Still, insofar as the Church–Turing thesis, which invokes the notion of effective calculability, is a definite proposition, there are indeed substantive theorems primarily concerning effective calculation in general—including effective non-numeric calculation, such as a music-theoretic calculation of whether a given note is, or is not, a chord tone in the key of A\(\flat \)m. It is proved below directly from the notion of an effective procedure—without invoking the Church–Turing thesis or anything similar—that the decision problem for effective procedures is unsolvable. As a corollary, the notion of an effective procedure cannot be encoded by means of a general recursive function. The result itself is closely related to the proof (attributable to Turing) that no Turing-computable function solves every case of the halting problem for Turing machines. There are differences, however. The latter result concerns ascertaining whether a given Turing program terminates.Footnote 15 The former is concerned more broadly with ascertaining whether a given task-performing procedure is effective, including procedures like the effective procedure for bisecting an angle in Euclidean geometry using only a compass and a straightedge. Whereas all effective procedures terminate, not all terminating procedures are effective. Also, the present result is that no effective procedure—whether a Turing program or not—decides effectiveness of each given procedure—whether a Turing program or not. (It is Turing’s thesis or conjecture that all effectively calculable functions from natural numbers to natural numbers are Turing-computable.)
II
Some preliminaries: Among procedures (methods) for performing tasks (accomplishing some end) are procedures for producing or constructing something, including (but not limited to) procedures for producing correct answers to wh-questions of a certain class–answers to definite who-what-when-where-which-whether-why questions of that class. Among task-performing procedures (methods) are thus general procedures for determining the wh-facts. Let us call such a procedure an ascertainment procedure for that class. For example, placing an object onto a bathroom scale is a “what weight” ascertainment procedure for determining the weight of middle-sized objects. A valuation procedure for a function is a “what value” ascertainment procedure for determining the value of that function for a given argument. A judgment procedure for a class of propositions is a procedure for ascertaining whether a proposition of that class is the case, yes or no. A genuine judgment procedure includes steps (at least one) for concluding truth and steps for concluding falsity, even if some of these steps will not be executed. A judgment procedure is representable by a valuation procedure for a corresponding function to {0, 1}.Footnote 16
Consider how one might go about ascertaining, given an arbitrary entity of kind K, whether it has a particular property F. Let us call any ascertainment procedure for determining whether a given input of kind K has property F or instead lacks it, a judgment procedure for property F applicable to (things of) kind K(“a judgment procedure for Fness of Ks”). An example of a judgment procedure is the classical “They love me; they love me not” method of determining whether one is loved by a particular person, by establishing the oddness-or-evenness of the number of petals on an associated flower.Footnote 17 Let us also say that a judgment procedure for F applicable to K certifies all and only those things of kind K that it deems to have property F.

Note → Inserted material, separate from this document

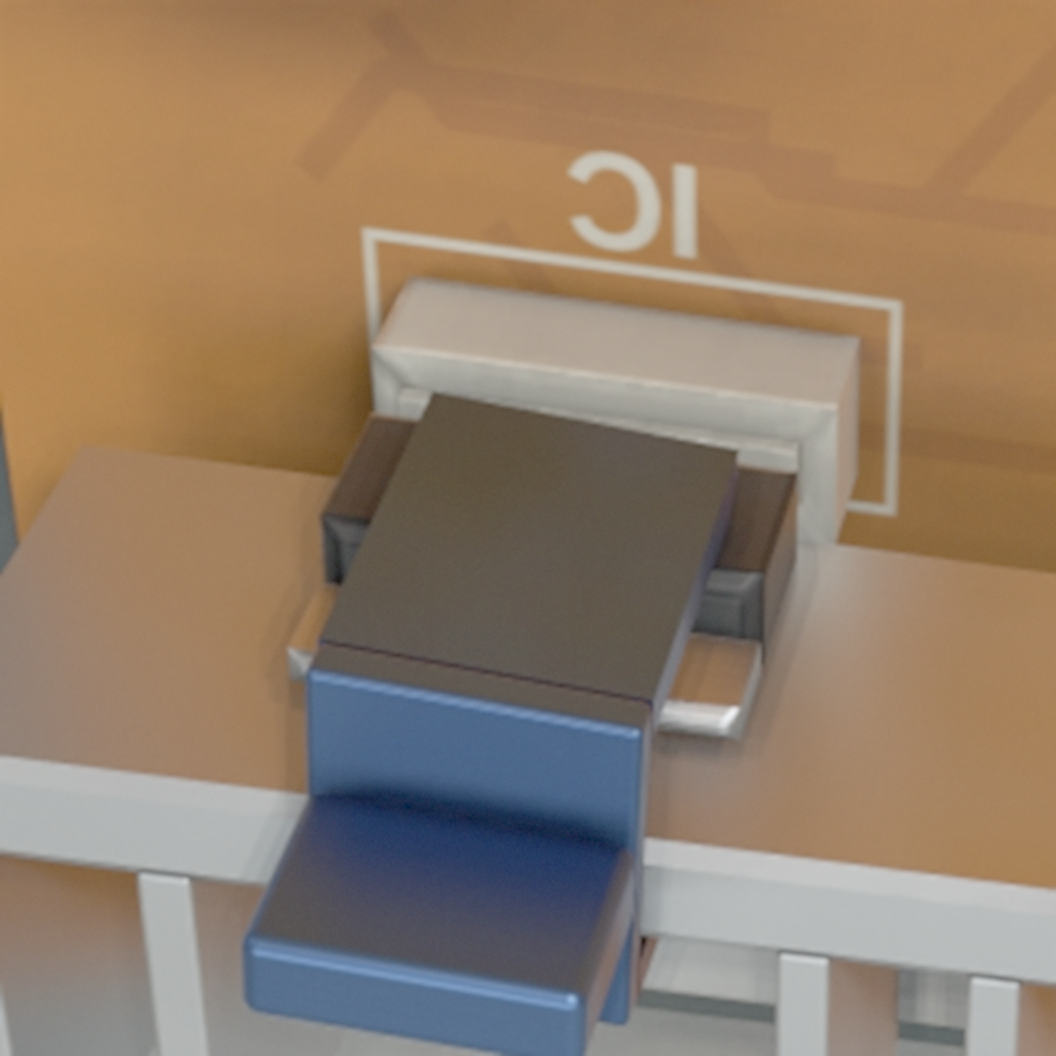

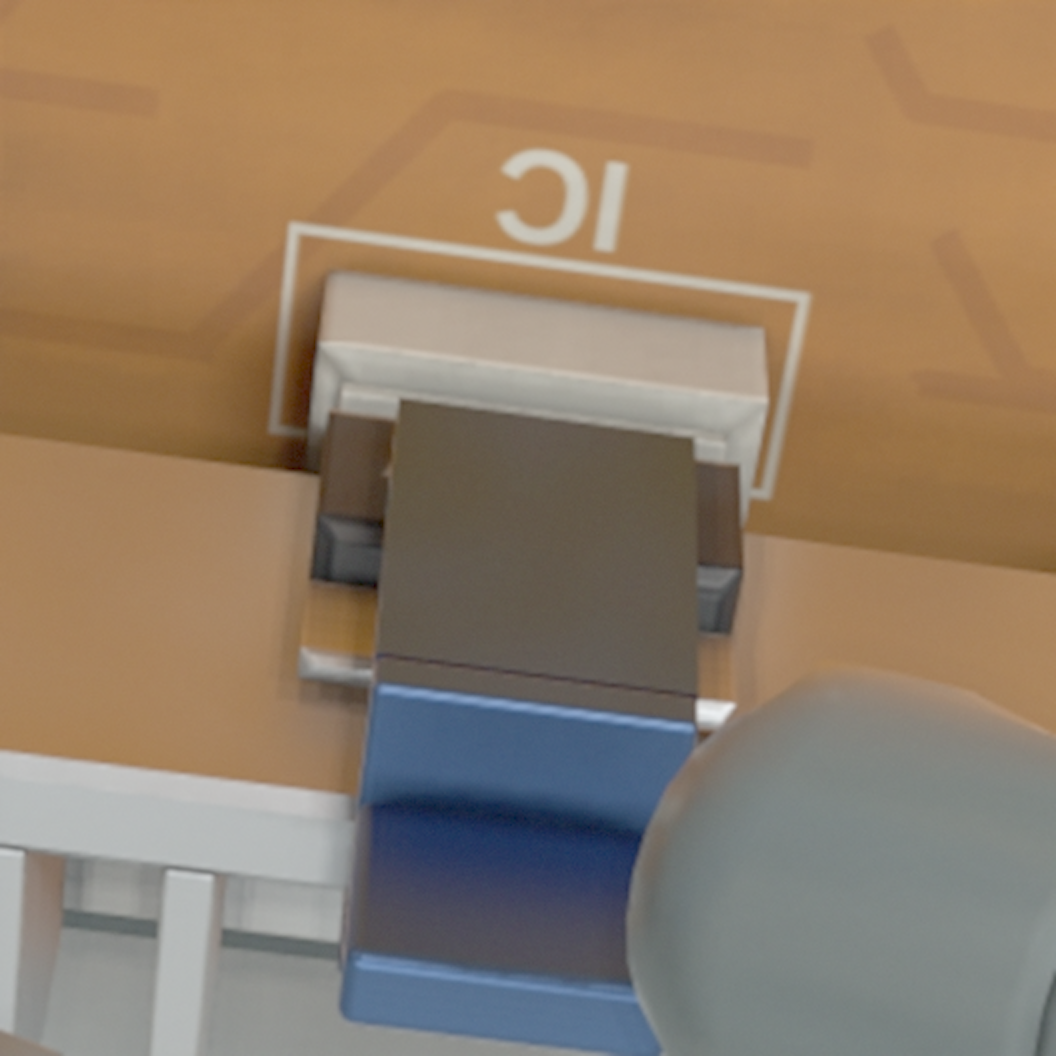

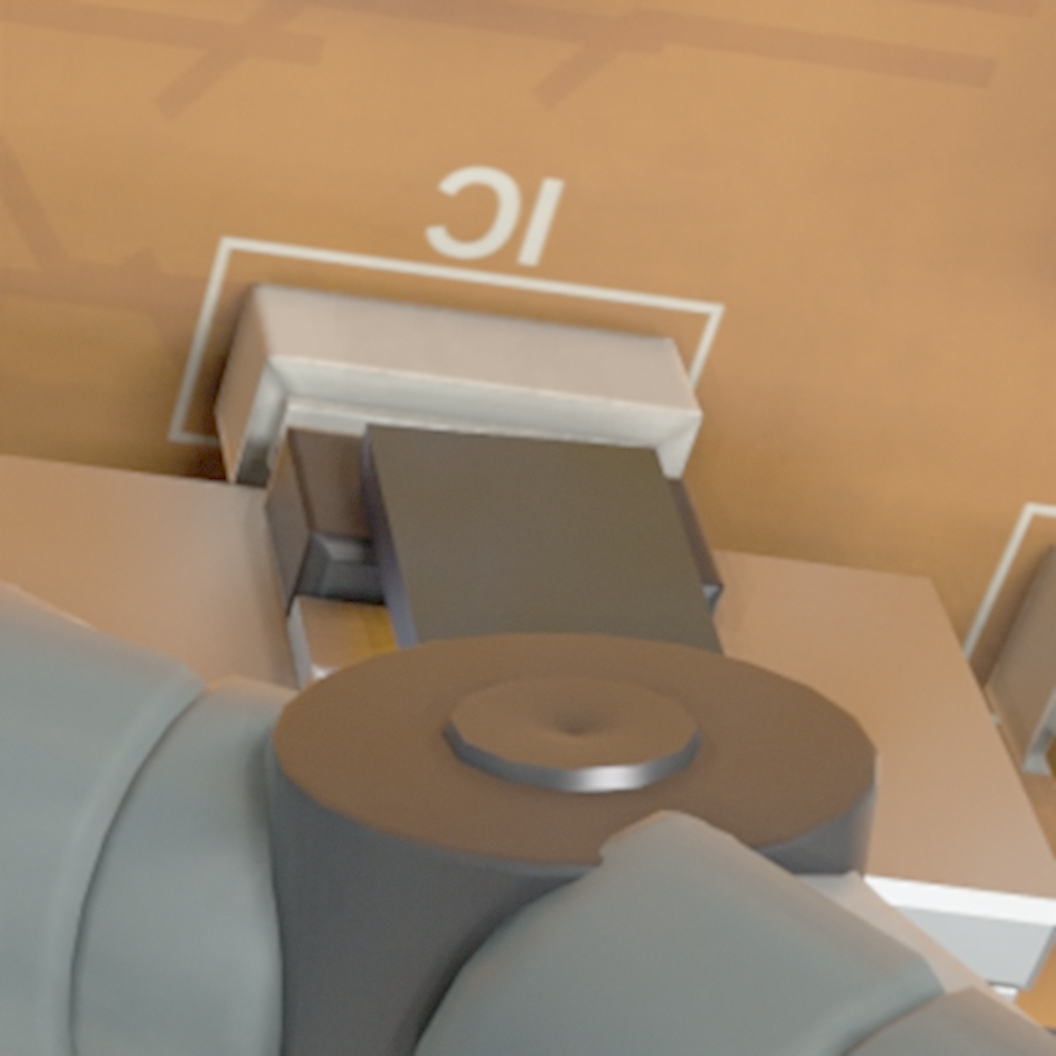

As a special case, a judgment procedure might be applicable to judgment procedures (i.e., might be itself of a kind for which it is a judgment procedure). As a very special case, a judgment procedure applicable to judgment procedures—a judgment meta-procedure—might have its own target property. For example, a judgment meta-procedure for consisting of an odd number of steps could consist of an odd number of steps. More typically, a judgment procedure will either be inapplicable to itself or lack its target property (or both). A judgment procedure for being a so-called perfect number is not itself a number (rather, it is a procedure), let alone a perfect number. Let us say that a judgment procedure is self-certifying iff it certifies itself, and that it is non-self-certifying iff it is not self-certifying.
Consider the following meta-procedure for determining non-self-certification of judgment procedures:
\(P^{JP}_{SF}\): 1. Given an input judgment procedure\( P^{JP}\), determine whether it is self-applicable. 2. If \(P^{JP}\) is not self-applicable, conclude that it is non-self-certifying. 3. If \(P^{JP}\) is self-applicable, apply it to itself and determine whether there is a unique, unequivocal yes-or-no result of self-application. 5. If there is no such result, conclude that \(P^{JP}\) is non-self-certifying. 5. If the result of self-application is negative, conclude that \(P^{JP}\) is non-self-certifying. 6. If, but only if, the result of self-application is unequivocally positive, conclude that \(P^{JP}\) is not non-self-certifying.
Is \(P^{JP}_{SF} \)self-certifying for non-self-certification? Or is it non-self-certifying? By inspection, \(P^{JP}_{SF} \)certifies exactly those judgment procedures that are genuinely non-self-certifying. Since it is self-applicable, if it certifies itself, then it is non-self-certifying. Therefore \(P^{JP}_{SF}\) does not certify itself. But again by inspection, the only way that can be (step 6) is that the result of self-application is positive. In that case, \(P^{JP}_{SF\, }\)certifies itself. We have thus deduced a contradiction from \(P^{JP}_{SF\, }\)itself. This is the paradox of non-self-certifying judgment procedures.
The resolution to the non-self-certifying judgment-procedures paradox is straightforward. \(P^{JP}_{SF} \)does not qualify as a judgment procedure. The applicability class of \(P^{JP}_{SF} \)is all judgment procedures. If it were itself a judgment procedure, it would be self-applicable. But when applied to itself it yields contradictory results: that \(P^{JP}_{SF} \)is both non-self-certifying and not. This precludes \(P^{JP}_{SF} \)from being a judgment procedure.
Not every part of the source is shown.